The letter from Equity, inviting me to join, didn’t arrive until the next day. ‘You. .’ Prim exclaimed, astonished. I had forgotten to mention that part of my conversation with the ad lad. ‘An Equity member? You’ve never done a day’s acting in your life.’
‘Maybe not, but this is a letter from Equity and it is offering me full membership.’ I scratched my chin. ‘I think it’s a condition of employment, so I’d better sign up.’ And that is how I came to be a member of the same profession as Dawn and her husband, the fourth most famous human on the planet.
We did the shoot two weeks later. I was given a week to learn my lines; which, as I saw at once, had been written in the same style as my standard ring announcements. The main differences were that I was off camera and that the money was fifteen times as good. . not that I had ever complained about the grand per weekend, plus expenses, that Everett paid me.
Mark Webber turned out to be a tall, gangling young man in a suit, a silk kipper tie printed with a piece of impressionist art, rimless spectacles, and a pin through his eyebrow: a designer ad-man if ever there was one. He knew his way around the studio, all the same, and knew how to flatter the director of the epic, Ismael Stormonth, a perfectionist with a strong egomaniac streak. If I was on fifteen grand, I wondered what his take was.

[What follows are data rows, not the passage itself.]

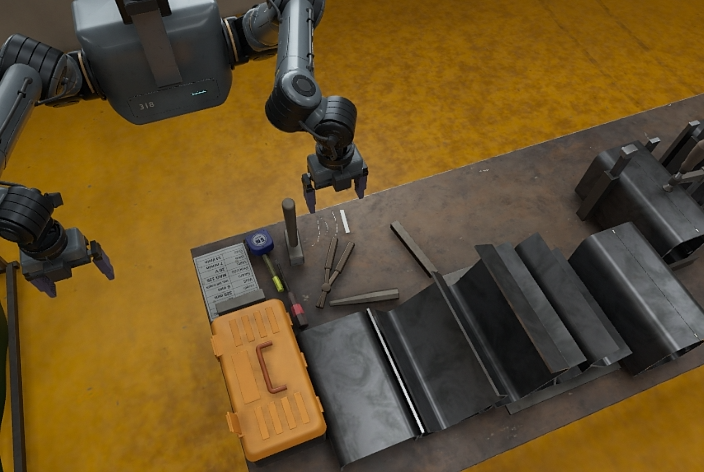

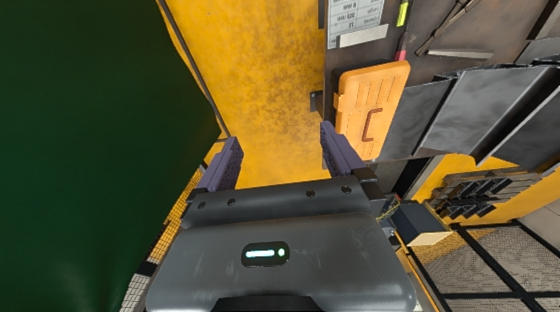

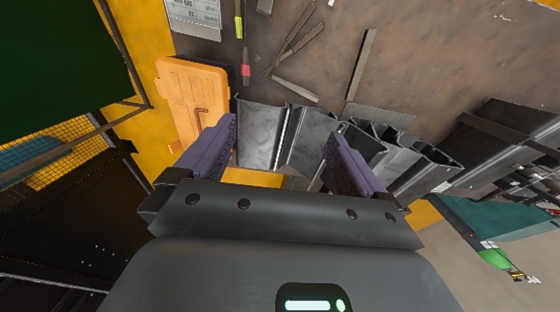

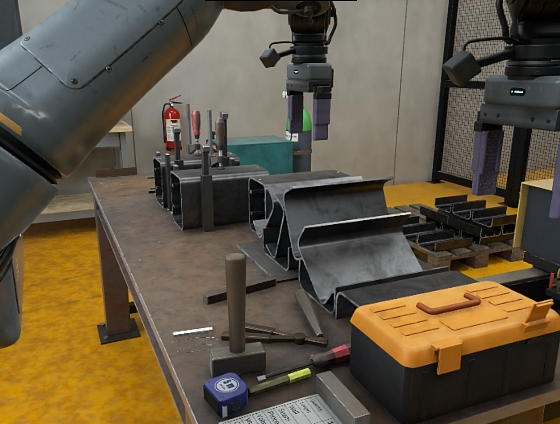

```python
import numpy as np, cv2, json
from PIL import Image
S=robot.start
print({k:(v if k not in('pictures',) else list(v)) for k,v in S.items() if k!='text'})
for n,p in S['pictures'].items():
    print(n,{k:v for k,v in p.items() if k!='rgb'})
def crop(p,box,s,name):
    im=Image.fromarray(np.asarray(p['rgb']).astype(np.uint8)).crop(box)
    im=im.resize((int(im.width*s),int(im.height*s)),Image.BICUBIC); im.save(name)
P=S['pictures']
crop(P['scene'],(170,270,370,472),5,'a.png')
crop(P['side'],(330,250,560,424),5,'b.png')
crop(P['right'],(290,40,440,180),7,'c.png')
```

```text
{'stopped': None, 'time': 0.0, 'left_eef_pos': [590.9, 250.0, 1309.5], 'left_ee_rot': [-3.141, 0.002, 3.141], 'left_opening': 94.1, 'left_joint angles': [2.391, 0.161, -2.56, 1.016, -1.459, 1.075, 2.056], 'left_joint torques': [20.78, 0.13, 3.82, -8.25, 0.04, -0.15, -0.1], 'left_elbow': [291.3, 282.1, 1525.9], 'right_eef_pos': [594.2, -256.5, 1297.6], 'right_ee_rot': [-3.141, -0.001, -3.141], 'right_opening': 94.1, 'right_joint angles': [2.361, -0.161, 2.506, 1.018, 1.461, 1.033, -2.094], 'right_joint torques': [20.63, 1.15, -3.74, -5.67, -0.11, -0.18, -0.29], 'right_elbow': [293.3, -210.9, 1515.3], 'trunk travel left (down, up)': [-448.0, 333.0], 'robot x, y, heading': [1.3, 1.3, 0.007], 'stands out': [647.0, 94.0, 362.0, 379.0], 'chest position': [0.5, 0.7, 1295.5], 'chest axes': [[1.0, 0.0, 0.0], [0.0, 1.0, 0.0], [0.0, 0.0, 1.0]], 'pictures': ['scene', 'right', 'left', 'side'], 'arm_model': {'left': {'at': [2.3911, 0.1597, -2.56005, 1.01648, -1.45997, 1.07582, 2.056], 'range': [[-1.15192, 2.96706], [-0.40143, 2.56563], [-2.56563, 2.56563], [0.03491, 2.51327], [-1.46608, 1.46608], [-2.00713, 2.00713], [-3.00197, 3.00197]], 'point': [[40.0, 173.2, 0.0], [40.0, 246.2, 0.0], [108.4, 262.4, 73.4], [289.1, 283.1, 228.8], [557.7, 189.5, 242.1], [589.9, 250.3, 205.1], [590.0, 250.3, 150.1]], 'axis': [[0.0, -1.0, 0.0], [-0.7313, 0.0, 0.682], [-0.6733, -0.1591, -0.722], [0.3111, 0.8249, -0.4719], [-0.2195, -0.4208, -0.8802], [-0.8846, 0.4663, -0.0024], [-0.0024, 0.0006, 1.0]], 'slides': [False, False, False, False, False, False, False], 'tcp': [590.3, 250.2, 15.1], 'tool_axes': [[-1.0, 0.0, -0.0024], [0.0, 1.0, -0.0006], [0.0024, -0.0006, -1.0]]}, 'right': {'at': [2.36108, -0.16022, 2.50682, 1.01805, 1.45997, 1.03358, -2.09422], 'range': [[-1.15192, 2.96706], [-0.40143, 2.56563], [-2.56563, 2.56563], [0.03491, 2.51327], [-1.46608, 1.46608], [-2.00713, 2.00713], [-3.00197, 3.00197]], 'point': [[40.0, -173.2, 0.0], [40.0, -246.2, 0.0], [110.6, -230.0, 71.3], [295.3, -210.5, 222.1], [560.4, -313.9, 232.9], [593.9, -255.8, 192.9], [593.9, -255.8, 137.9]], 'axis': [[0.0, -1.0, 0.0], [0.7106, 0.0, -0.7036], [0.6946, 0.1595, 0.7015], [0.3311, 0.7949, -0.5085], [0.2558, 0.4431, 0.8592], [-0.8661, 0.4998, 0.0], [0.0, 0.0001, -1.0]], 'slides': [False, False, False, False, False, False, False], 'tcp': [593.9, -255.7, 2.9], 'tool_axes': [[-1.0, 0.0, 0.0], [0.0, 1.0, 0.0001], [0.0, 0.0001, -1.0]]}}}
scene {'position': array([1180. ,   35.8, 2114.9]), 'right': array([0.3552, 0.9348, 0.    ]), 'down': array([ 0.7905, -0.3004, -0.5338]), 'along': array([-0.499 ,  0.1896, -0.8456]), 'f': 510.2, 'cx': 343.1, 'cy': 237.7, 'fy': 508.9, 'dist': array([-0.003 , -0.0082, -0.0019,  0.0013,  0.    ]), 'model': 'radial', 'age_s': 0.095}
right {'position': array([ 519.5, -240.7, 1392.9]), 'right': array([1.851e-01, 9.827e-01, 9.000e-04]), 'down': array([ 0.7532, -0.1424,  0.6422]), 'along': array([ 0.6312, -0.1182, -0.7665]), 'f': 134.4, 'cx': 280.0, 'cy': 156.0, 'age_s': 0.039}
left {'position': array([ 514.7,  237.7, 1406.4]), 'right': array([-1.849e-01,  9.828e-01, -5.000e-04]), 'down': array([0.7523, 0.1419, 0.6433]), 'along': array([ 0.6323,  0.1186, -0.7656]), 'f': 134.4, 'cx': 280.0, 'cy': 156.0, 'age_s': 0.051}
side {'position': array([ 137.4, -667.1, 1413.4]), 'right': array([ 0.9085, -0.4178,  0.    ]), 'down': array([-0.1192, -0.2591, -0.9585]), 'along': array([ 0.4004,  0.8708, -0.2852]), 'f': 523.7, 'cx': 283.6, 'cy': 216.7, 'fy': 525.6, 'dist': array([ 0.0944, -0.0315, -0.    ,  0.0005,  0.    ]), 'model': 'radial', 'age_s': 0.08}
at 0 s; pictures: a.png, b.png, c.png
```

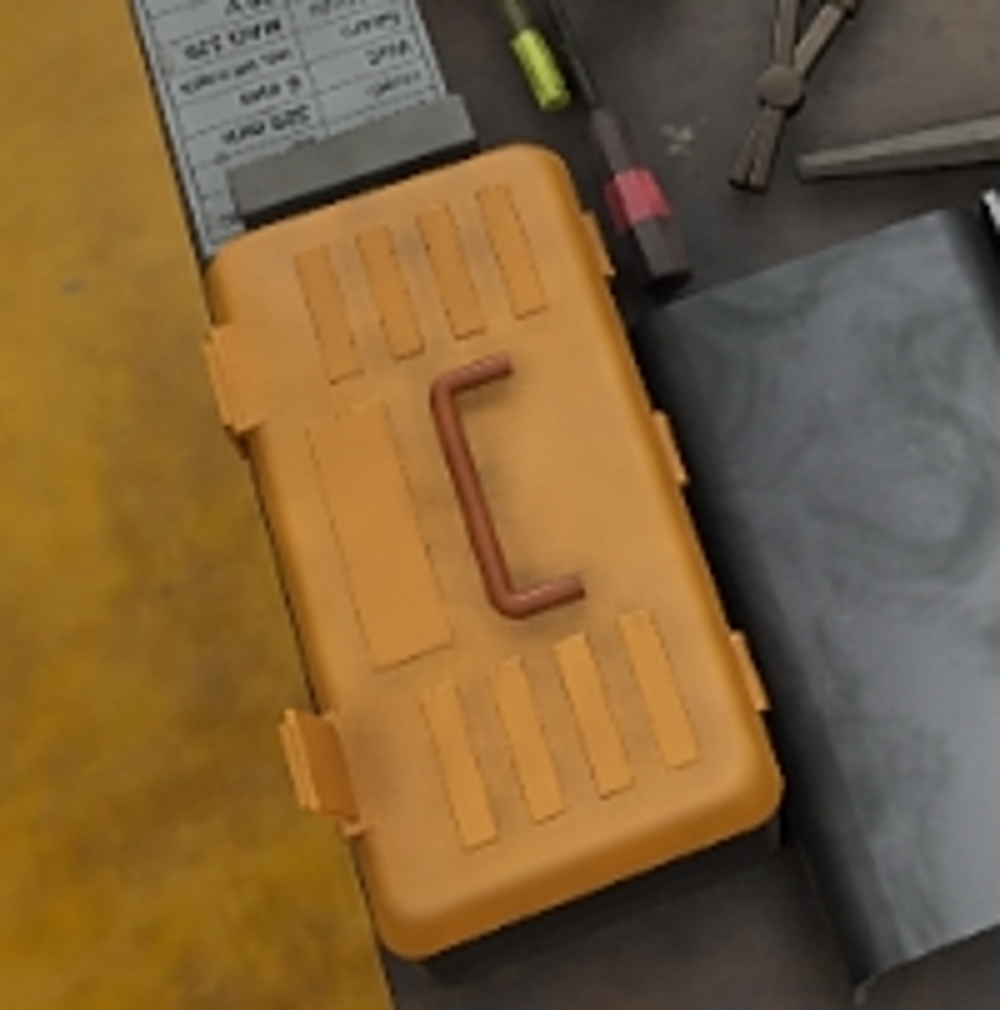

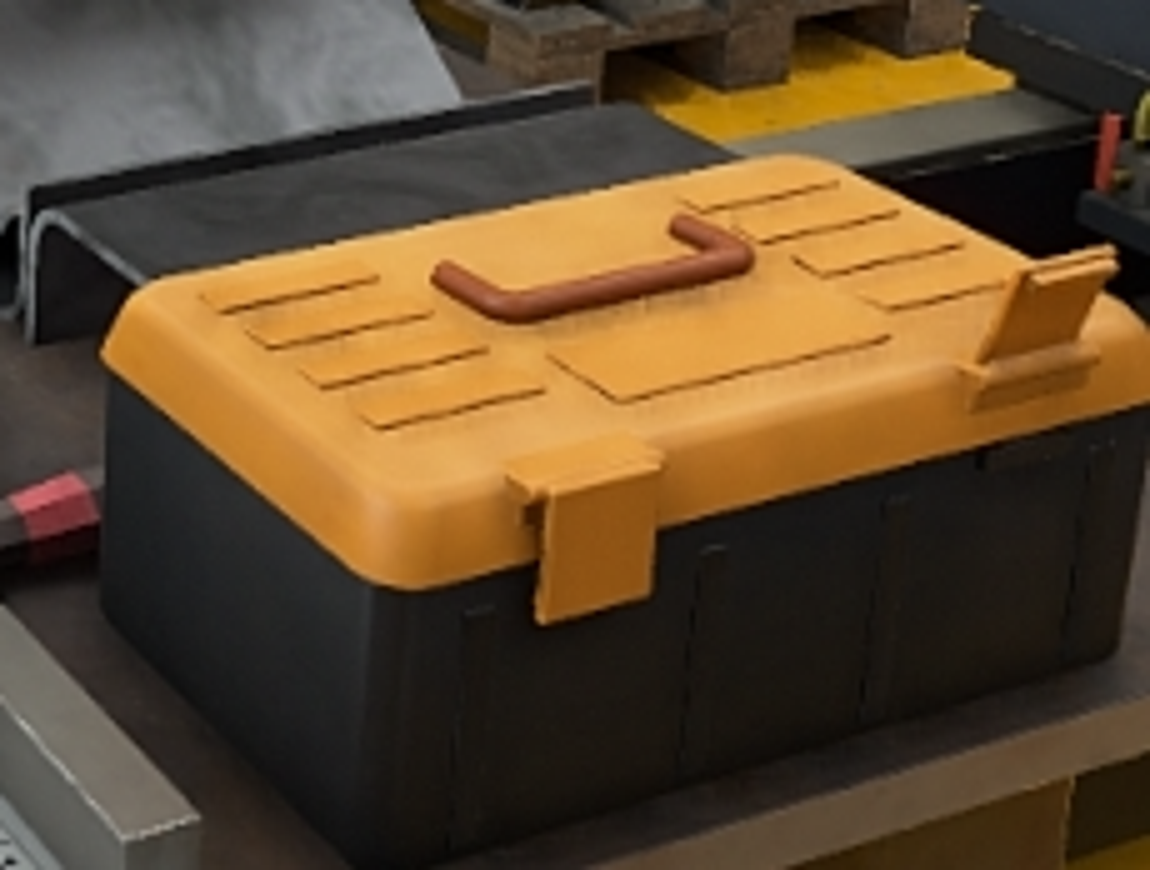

My highly paid gig was similar to my GWA role, in that I spent most of the time hanging around, building myself up for my big moment and watching the professionals, in this case the lighting people and the camera person, do their highly skilled stuff. Even after a year, I still thought of myself as an amateur in the television business.
At the end of the first day, I did a first run through of the script, perfecting my delivery so that it was in synch with the rough-cut of the film footage. The second day was spent in the edit suite doing voice-over after voice-over until at last, not just the prickly Ismael, but Richard and Ronnie Barowitz agreed that we couldn’t get it any better. Mark told me that it was unusual for the client to attend a shoot, but said that the Barowitzes had insisted.
As for Ronnie, she was much as I had expected, thirty-something, blonde, slightly over-stuffed, a former small-time model who probably had the wrong shape at the wrong time. It had been good enough to catch her toy maker, though. Mr Barowitz, king of Roxy Matrix, was a solemn little man who rarely said a word, other than ‘Yes dear.’
‘Oz, that was just wonderful,’ she oozed at me as we prepared to strike camp. ‘I knew I was right in going for you.’